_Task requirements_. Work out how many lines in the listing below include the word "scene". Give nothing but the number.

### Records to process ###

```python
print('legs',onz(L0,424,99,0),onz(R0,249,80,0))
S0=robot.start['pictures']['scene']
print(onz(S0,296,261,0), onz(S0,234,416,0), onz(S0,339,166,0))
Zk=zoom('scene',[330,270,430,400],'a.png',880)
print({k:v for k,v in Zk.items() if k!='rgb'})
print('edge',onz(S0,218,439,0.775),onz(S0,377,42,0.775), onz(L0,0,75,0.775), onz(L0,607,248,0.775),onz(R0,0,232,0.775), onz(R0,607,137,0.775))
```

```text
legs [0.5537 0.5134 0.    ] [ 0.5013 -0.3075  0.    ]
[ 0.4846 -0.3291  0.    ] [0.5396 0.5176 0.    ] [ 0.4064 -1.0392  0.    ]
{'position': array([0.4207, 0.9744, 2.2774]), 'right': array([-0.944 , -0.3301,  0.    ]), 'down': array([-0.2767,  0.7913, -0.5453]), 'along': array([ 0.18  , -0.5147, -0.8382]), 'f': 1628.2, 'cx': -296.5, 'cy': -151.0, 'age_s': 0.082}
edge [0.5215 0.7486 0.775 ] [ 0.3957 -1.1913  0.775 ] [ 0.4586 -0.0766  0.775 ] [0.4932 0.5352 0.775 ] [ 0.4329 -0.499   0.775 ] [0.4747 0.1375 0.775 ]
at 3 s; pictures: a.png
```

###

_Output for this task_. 2